Things have been a bit quiet for Dawn over the past year as it orbited Ceres once every 30 days at a distance between 2,800 and 24,300 miles (4,400 and 39,100 km), but now the aging craft is slowly moving into its final orbit. Its ion thruster is altering its trajectory in tiny increments until it reaches a point later this month where it will follow an elliptical orbit between 22 and 2,500 miles (35 and 4,000 km), taking 27 hours and 13 minutes.
NASA says this new, close-in orbit will allow the spacecraft to collect gamma ray and neutron spectra data that will provide new insights into the surface composition of Ceres, as well as much more detailed photos of features such as the Occator Crater and its highly reflective salt deposits.
Though the orbital maneuver is slow, the space agency says that it's a tricky one that involved months of calculation of over 45,000 trajectories. This is because the reaction wheels that normally control Dawn's attitude are not operational, so the thrusters must be used as a backup, which complicates the calculations, as does the effect of Ceres' uneven mass and the fact that the spacecraft is not designed to work in such a low orbit.
This is further complicated by the fact that Dawn is 218 million miles (350 million km) from Earth, so a radio message takes 39 minutes to make a round trip.

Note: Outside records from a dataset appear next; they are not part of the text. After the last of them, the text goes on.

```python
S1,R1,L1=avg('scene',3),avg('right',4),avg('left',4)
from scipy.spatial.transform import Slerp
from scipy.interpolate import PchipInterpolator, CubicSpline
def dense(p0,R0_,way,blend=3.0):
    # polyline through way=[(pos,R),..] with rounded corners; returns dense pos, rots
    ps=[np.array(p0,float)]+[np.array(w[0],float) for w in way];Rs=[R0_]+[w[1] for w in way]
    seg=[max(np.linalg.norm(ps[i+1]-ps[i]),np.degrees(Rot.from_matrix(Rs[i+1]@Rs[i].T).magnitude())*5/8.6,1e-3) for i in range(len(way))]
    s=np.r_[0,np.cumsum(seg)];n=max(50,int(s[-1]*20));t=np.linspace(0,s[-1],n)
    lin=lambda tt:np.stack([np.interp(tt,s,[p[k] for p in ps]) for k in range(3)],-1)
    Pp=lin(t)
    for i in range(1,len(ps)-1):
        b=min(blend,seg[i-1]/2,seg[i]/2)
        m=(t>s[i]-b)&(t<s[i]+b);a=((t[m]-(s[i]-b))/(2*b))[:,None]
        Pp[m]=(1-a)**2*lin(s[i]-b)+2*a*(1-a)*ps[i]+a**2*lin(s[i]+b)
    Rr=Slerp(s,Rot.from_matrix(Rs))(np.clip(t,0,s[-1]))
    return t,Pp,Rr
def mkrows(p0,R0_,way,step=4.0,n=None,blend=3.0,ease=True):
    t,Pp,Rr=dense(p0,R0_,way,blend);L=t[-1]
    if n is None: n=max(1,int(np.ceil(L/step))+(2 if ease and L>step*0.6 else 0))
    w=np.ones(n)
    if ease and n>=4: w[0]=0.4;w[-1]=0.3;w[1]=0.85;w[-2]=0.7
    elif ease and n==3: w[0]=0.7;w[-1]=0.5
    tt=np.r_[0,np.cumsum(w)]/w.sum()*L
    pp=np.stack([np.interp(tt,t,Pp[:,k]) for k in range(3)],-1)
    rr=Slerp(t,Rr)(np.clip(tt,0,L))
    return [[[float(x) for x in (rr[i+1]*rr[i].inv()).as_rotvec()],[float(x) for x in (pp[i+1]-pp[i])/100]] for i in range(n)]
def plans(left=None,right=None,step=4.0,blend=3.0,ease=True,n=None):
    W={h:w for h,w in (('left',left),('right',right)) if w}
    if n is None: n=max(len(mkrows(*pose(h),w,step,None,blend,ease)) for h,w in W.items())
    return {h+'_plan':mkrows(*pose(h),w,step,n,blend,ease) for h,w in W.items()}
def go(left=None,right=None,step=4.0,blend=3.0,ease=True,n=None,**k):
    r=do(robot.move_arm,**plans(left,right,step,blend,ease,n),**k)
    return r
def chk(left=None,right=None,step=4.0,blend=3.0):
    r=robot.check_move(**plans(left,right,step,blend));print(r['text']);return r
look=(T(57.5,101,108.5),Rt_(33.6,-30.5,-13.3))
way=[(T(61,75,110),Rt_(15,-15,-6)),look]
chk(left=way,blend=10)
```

This means that the probe must make all its course corrections autonomously while still maintaining contact with mission control by keeping its radio antenna properly aligned.
"The team is eagerly awaiting the detailed composition and high-resolution imaging from the new, up-close examination," says Dawn's Principal Investigator Carol Raymond of NASA's Jet Propulsion Laboratory (JPL) in Pasadena, California. "These new high-resolution data allow us to test theories formulated from the previous data sets and discover new features of this fascinating dwarf planet."
Dawn was launched on September 27, 2007 from Cape Canaveral, Florida. After making a flyby of Mars on February 4, 2009 in a slingshot maneuver, it went into orbit around the protoplanet Vesta on July 16, 2011, where it carried out a 14-month survey of the surface. Its ion thruster then sent it on a three and a half year passage to Ceres, which it went into orbit around in 2015.